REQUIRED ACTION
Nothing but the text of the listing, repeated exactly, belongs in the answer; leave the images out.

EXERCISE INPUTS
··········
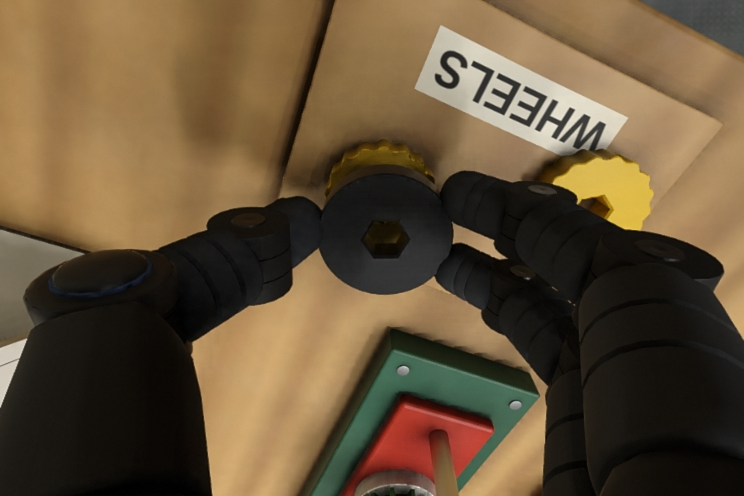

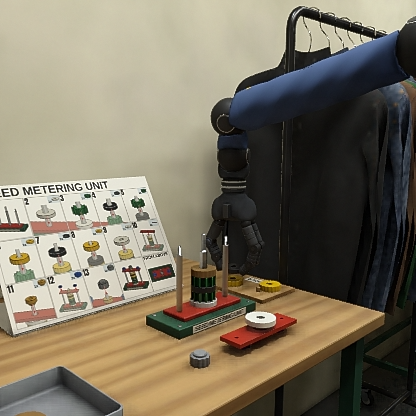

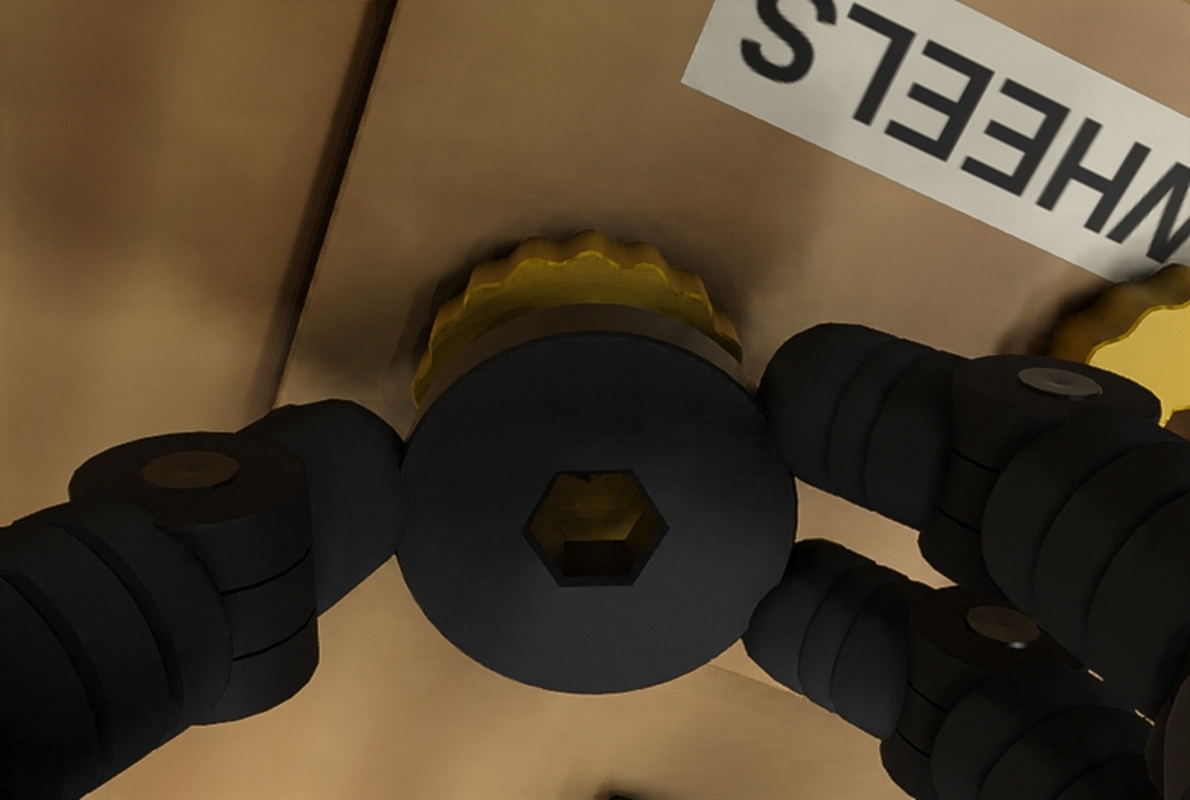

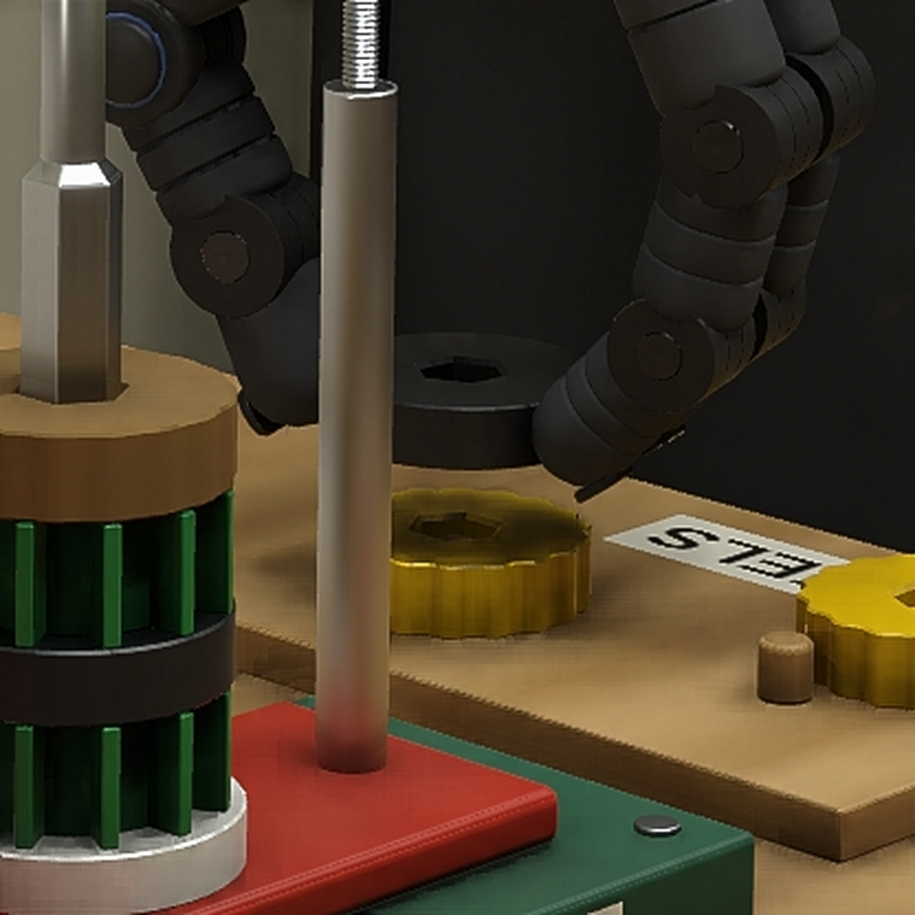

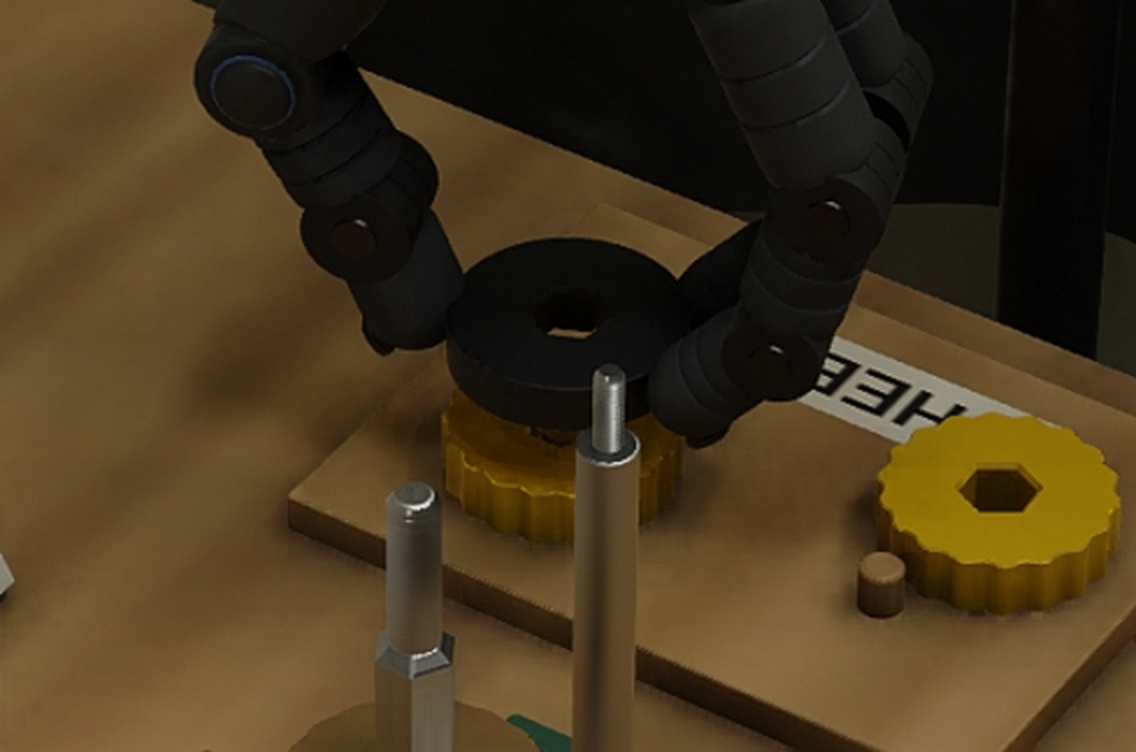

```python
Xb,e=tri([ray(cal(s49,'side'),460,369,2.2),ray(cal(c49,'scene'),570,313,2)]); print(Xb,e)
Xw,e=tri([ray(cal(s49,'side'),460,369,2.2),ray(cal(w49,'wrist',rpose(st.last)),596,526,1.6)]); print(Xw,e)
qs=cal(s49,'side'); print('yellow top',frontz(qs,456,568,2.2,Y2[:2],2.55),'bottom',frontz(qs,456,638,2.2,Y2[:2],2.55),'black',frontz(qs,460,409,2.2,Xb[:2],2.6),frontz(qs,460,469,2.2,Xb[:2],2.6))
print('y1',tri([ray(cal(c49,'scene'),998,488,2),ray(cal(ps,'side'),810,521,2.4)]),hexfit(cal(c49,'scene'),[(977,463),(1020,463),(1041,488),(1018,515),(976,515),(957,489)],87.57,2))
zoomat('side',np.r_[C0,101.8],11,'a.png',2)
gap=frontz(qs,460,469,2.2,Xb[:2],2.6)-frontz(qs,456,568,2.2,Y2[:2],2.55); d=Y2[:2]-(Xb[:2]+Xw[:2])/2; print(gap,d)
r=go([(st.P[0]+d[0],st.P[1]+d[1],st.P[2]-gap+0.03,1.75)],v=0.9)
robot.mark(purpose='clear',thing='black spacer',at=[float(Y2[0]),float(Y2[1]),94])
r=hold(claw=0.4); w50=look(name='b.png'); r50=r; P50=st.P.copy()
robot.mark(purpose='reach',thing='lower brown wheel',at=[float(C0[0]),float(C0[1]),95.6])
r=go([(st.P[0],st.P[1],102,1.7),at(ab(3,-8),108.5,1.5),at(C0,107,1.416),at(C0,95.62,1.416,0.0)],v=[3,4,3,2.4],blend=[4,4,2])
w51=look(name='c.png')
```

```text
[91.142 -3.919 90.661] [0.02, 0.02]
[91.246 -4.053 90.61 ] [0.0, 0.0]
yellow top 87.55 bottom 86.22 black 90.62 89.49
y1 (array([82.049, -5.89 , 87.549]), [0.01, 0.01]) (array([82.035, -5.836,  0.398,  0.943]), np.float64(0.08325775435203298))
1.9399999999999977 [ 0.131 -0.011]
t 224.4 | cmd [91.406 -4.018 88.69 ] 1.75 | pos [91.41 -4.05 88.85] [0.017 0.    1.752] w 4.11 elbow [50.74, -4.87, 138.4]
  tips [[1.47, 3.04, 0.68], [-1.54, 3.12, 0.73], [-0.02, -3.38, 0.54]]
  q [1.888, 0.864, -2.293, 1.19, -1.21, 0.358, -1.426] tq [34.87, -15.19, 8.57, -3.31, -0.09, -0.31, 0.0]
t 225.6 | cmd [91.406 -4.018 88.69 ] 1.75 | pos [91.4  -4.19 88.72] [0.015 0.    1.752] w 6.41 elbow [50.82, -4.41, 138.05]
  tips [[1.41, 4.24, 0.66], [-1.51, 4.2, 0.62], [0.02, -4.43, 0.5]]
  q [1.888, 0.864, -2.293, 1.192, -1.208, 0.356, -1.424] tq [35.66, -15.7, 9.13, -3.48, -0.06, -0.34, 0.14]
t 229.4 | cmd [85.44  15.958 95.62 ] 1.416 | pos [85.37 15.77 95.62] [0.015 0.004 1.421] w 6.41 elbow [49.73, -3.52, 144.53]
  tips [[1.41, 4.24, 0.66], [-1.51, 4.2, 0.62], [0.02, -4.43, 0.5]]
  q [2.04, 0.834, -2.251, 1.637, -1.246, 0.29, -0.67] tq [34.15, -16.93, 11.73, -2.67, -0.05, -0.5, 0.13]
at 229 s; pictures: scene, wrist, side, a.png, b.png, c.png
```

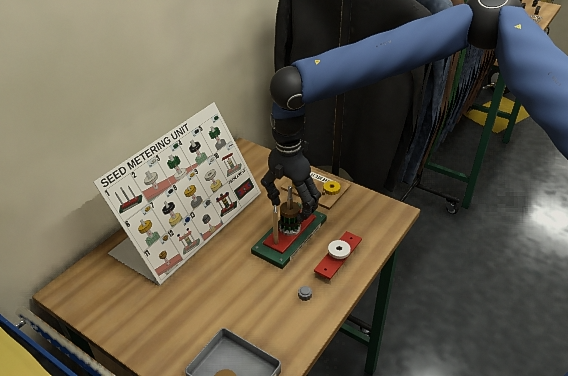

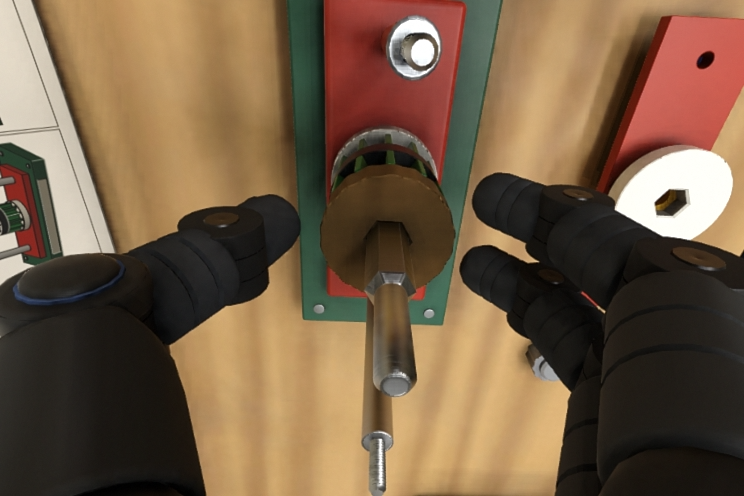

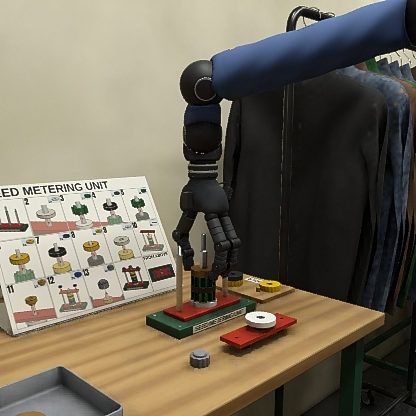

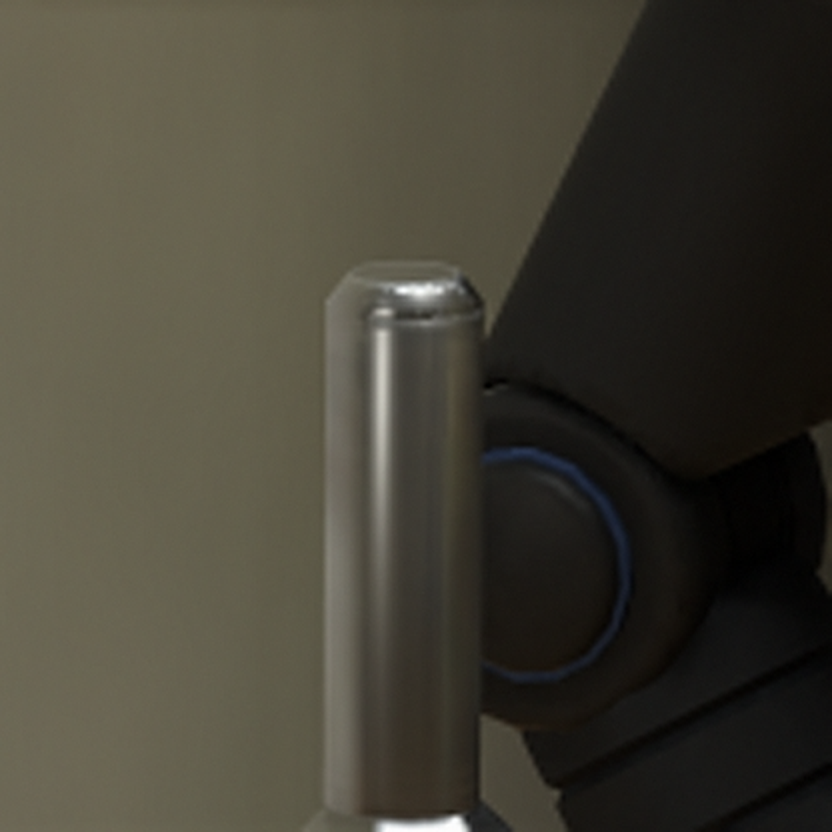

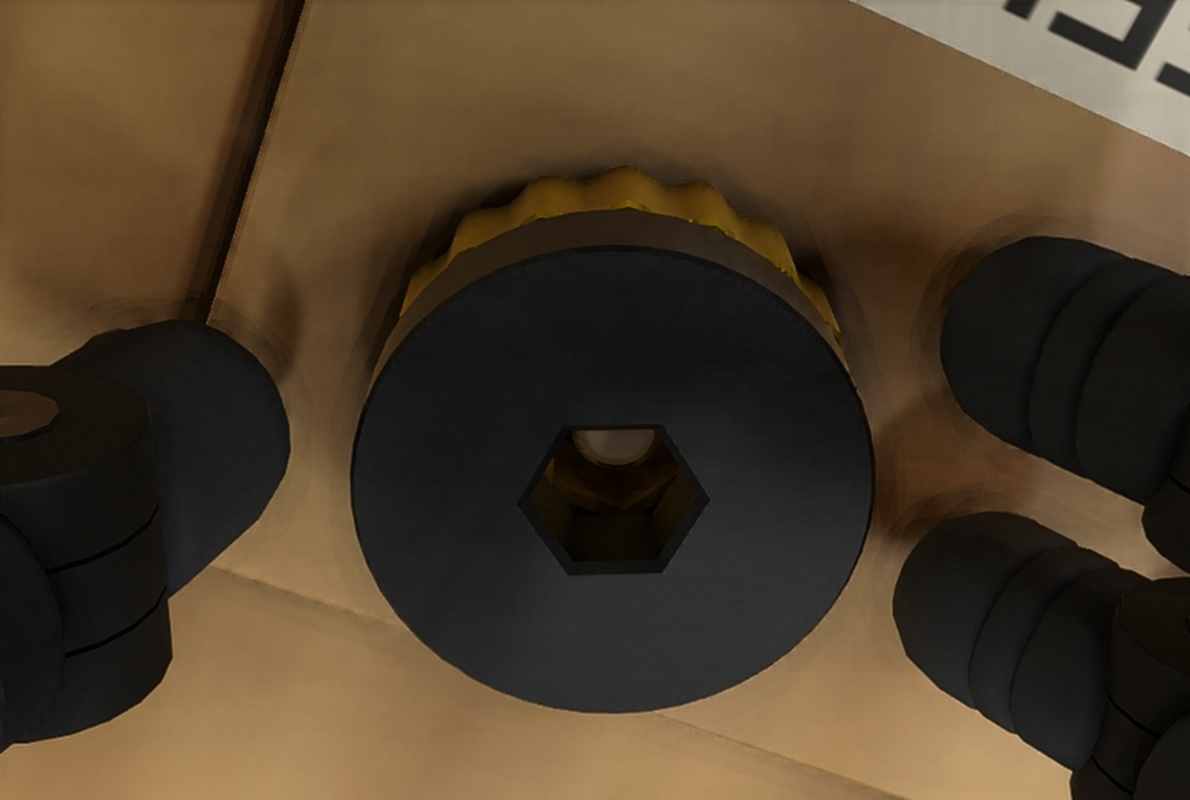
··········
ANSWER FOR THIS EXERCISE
```python
Xb,e=tri([ray(cal(s49,'side'),460,369,2.2),ray(cal(c49,'scene'),570,313,2)]); print(Xb,e)
Xw,e=tri([ray(cal(s49,'side'),460,369,2.2),ray(cal(w49,'wrist',rpose(st.last)),596,526,1.6)]); print(Xw,e)
qs=cal(s49,'side'); print('yellow top',frontz(qs,456,568,2.2,Y2[:2],2.55),'bottom',frontz(qs,456,638,2.2,Y2[:2],2.55),'black',frontz(qs,460,409,2.2,Xb[:2],2.6),frontz(qs,460,469,2.2,Xb[:2],2.6))
print('y1',tri([ray(cal(c49,'scene'),998,488,2),ray(cal(ps,'side'),810,521,2.4)]),hexfit(cal(c49,'scene'),[(977,463),(1020,463),(1041,488),(1018,515),(976,515),(957,489)],87.57,2))
zoomat('side',np.r_[C0,101.8],11,'a.png',2)
gap=frontz(qs,460,469,2.2,Xb[:2],2.6)-frontz(qs,456,568,2.2,Y2[:2],2.55); d=Y2[:2]-(Xb[:2]+Xw[:2])/2; print(gap,d)
r=go([(st.P[0]+d[0],st.P[1]+d[1],st.P[2]-gap+0.03,1.75)],v=0.9)
robot.mark(purpose='clear',thing='black spacer',at=[float(Y2[0]),float(Y2[1]),94])
r=hold(claw=0.4); w50=look(name='b.png'); r50=r; P50=st.P.copy()
robot.mark(purpose='reach',thing='lower brown wheel',at=[float(C0[0]),float(C0[1]),95.6])
r=go([(st.P[0],st.P[1],102,1.7),at(ab(3,-8),108.5,1.5),at(C0,107,1.416),at(C0,95.62,1.416,0.0)],v=[3,4,3,2.4],blend=[4,4,2])
w51=look(name='c.png')
```

```text
[91.142 -3.919 90.661] [0.02, 0.02]
[91.246 -4.053 90.61 ] [0.0, 0.0]
yellow top 87.55 bottom 86.22 black 90.62 89.49
y1 (array([82.049, -5.89 , 87.549]), [0.01, 0.01]) (array([82.035, -5.836,  0.398,  0.943]), np.float64(0.08325775435203298))
1.9399999999999977 [ 0.131 -0.011]
t 224.4 | cmd [91.406 -4.018 88.69 ] 1.75 | pos [91.41 -4.05 88.85] [0.017 0.    1.752] w 4.11 elbow [50.74, -4.87, 138.4]
  tips [[1.47, 3.04, 0.68], [-1.54, 3.12, 0.73], [-0.02, -3.38, 0.54]]
  q [1.888, 0.864, -2.293, 1.19, -1.21, 0.358, -1.426] tq [34.87, -15.19, 8.57, -3.31, -0.09, -0.31, 0.0]
t 225.6 | cmd [91.406 -4.018 88.69 ] 1.75 | pos [91.4  -4.19 88.72] [0.015 0.    1.752] w 6.41 elbow [50.82, -4.41, 138.05]
  tips [[1.41, 4.24, 0.66], [-1.51, 4.2, 0.62], [0.02, -4.43, 0.5]]
  q [1.888, 0.864, -2.293, 1.192, -1.208, 0.356, -1.424] tq [35.66, -15.7, 9.13, -3.48, -0.06, -0.34, 0.14]
t 229.4 | cmd [85.44  15.958 95.62 ] 1.416 | pos [85.37 15.77 95.62] [0.015 0.004 1.421] w 6.41 elbow [49.73, -3.52, 144.53]
  tips [[1.41, 4.24, 0.66], [-1.51, 4.2, 0.62], [0.02, -4.43, 0.5]]
  q [2.04, 0.834, -2.251, 1.637, -1.246, 0.29, -0.67] tq [34.15, -16.93, 11.73, -2.67, -0.05, -0.5, 0.13]
at 229 s; pictures: scene, wrist, side, a.png, b.png, c.png
```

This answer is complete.